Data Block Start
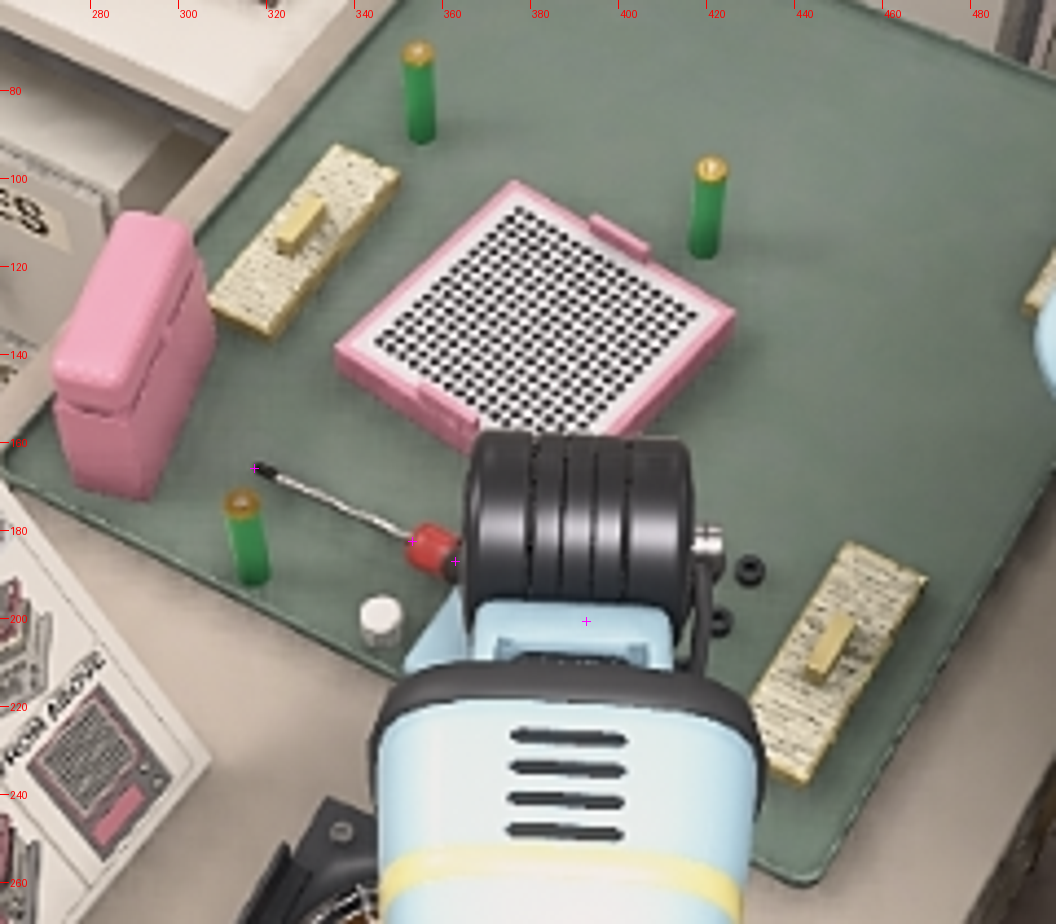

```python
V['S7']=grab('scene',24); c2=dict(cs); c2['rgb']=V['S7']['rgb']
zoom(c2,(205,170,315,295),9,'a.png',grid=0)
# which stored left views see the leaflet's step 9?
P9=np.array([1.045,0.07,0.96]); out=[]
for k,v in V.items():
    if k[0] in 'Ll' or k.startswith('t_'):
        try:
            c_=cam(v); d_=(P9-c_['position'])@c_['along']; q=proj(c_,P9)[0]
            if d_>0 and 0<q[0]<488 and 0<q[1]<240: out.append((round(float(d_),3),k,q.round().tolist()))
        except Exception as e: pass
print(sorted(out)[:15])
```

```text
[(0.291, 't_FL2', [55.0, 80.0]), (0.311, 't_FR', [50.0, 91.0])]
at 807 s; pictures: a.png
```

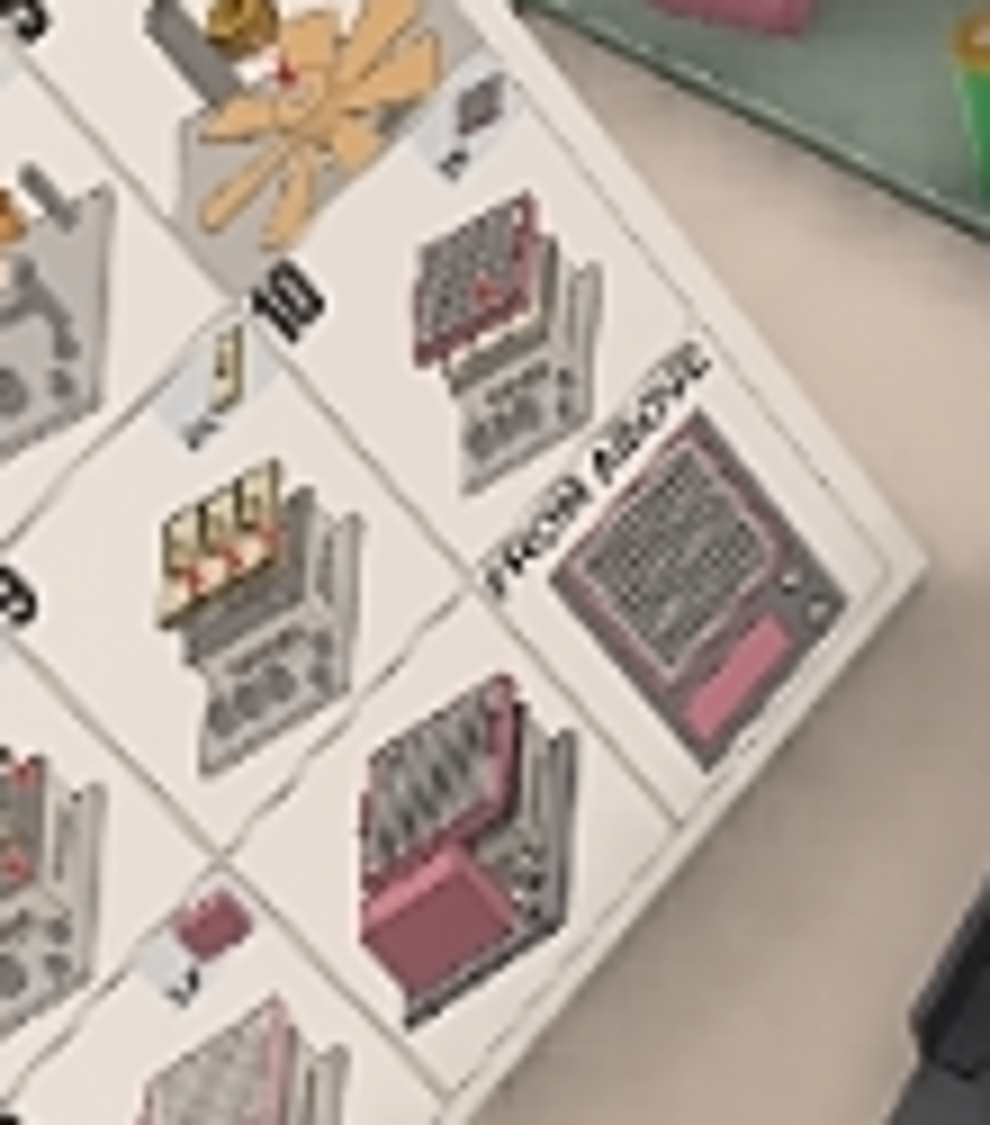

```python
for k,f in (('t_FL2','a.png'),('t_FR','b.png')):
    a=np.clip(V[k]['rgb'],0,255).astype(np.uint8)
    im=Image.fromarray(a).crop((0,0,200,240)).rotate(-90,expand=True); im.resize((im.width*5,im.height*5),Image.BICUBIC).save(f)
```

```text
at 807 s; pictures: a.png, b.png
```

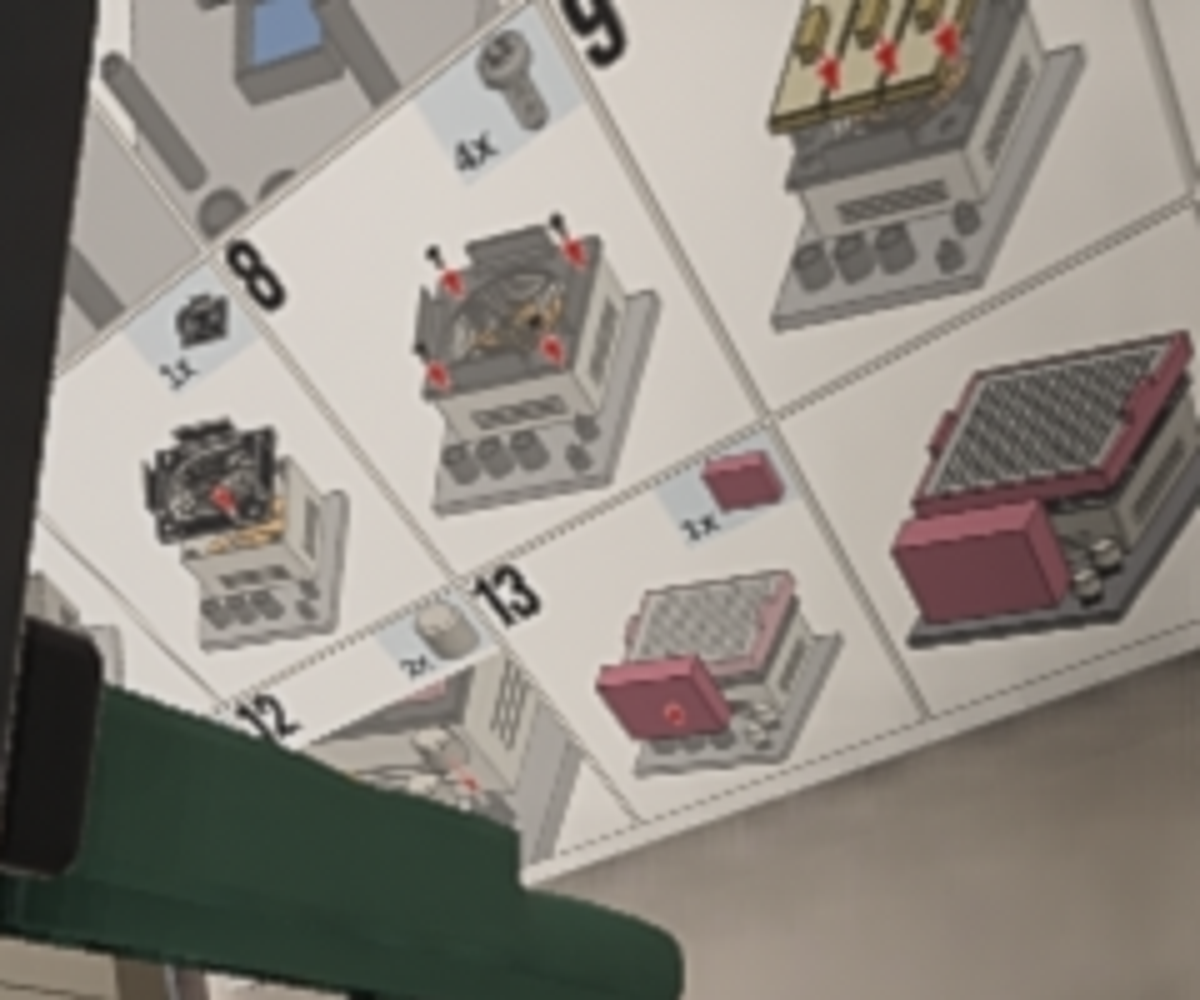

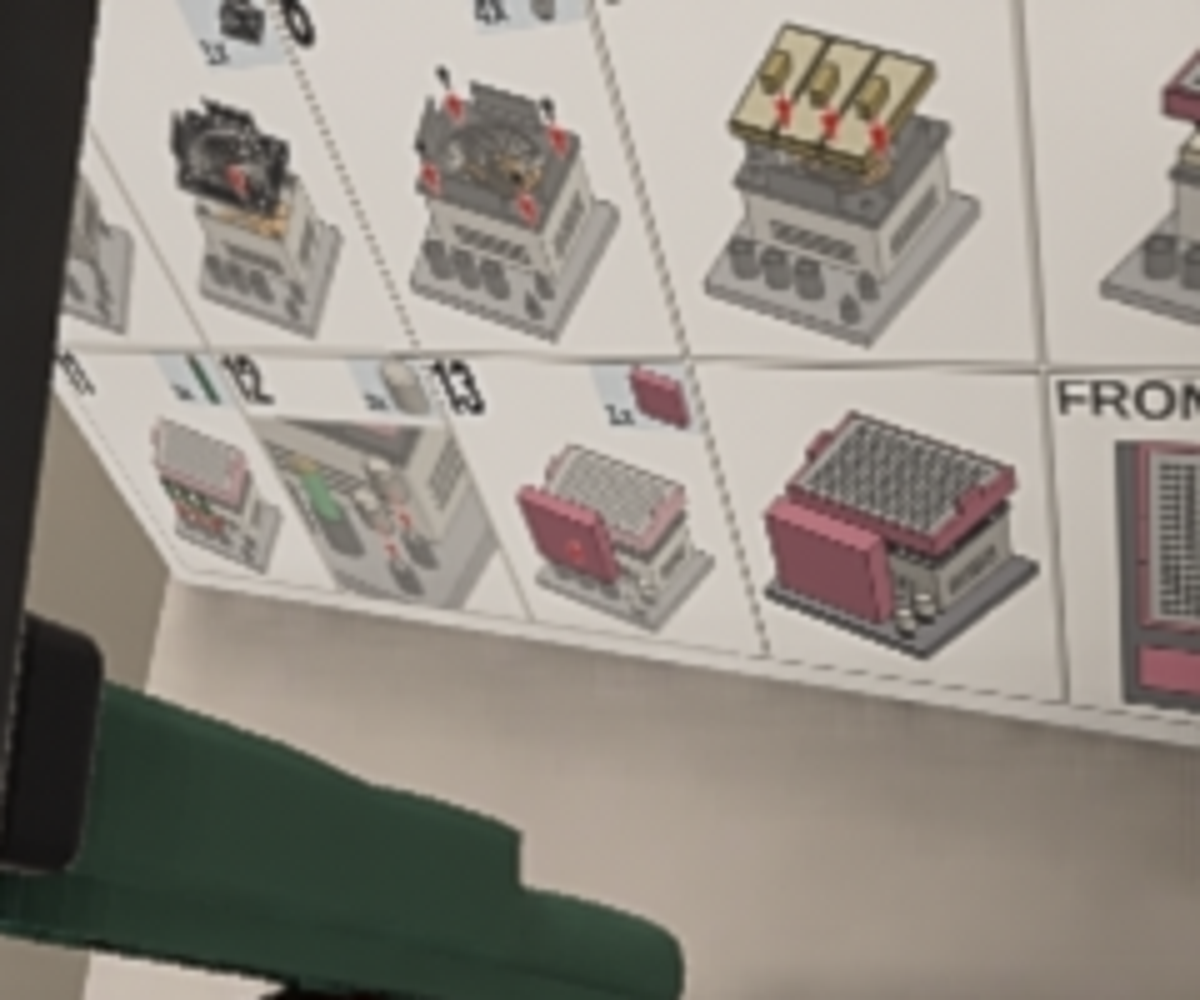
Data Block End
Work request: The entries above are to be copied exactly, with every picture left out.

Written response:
```python
V['S7']=grab('scene',24); c2=dict(cs); c2['rgb']=V['S7']['rgb']
zoom(c2,(205,170,315,295),9,'a.png',grid=0)
# which stored left views see the leaflet's step 9?
P9=np.array([1.045,0.07,0.96]); out=[]
for k,v in V.items():
    if k[0] in 'Ll' or k.startswith('t_'):
        try:
            c_=cam(v); d_=(P9-c_['position'])@c_['along']; q=proj(c_,P9)[0]
            if d_>0 and 0<q[0]<488 and 0<q[1]<240: out.append((round(float(d_),3),k,q.round().tolist()))
        except Exception as e: pass
print(sorted(out)[:15])
```

```text
[(0.291, 't_FL2', [55.0, 80.0]), (0.311, 't_FR', [50.0, 91.0])]
at 807 s; pictures: a.png
```


```python
for k,f in (('t_FL2','a.png'),('t_FR','b.png')):
    a=np.clip(V[k]['rgb'],0,255).astype(np.uint8)
    im=Image.fromarray(a).crop((0,0,200,240)).rotate(-90,expand=True); im.resize((im.width*5,im.height*5),Image.BICUBIC).save(f)
```

```text
at 807 s; pictures: a.png, b.png
```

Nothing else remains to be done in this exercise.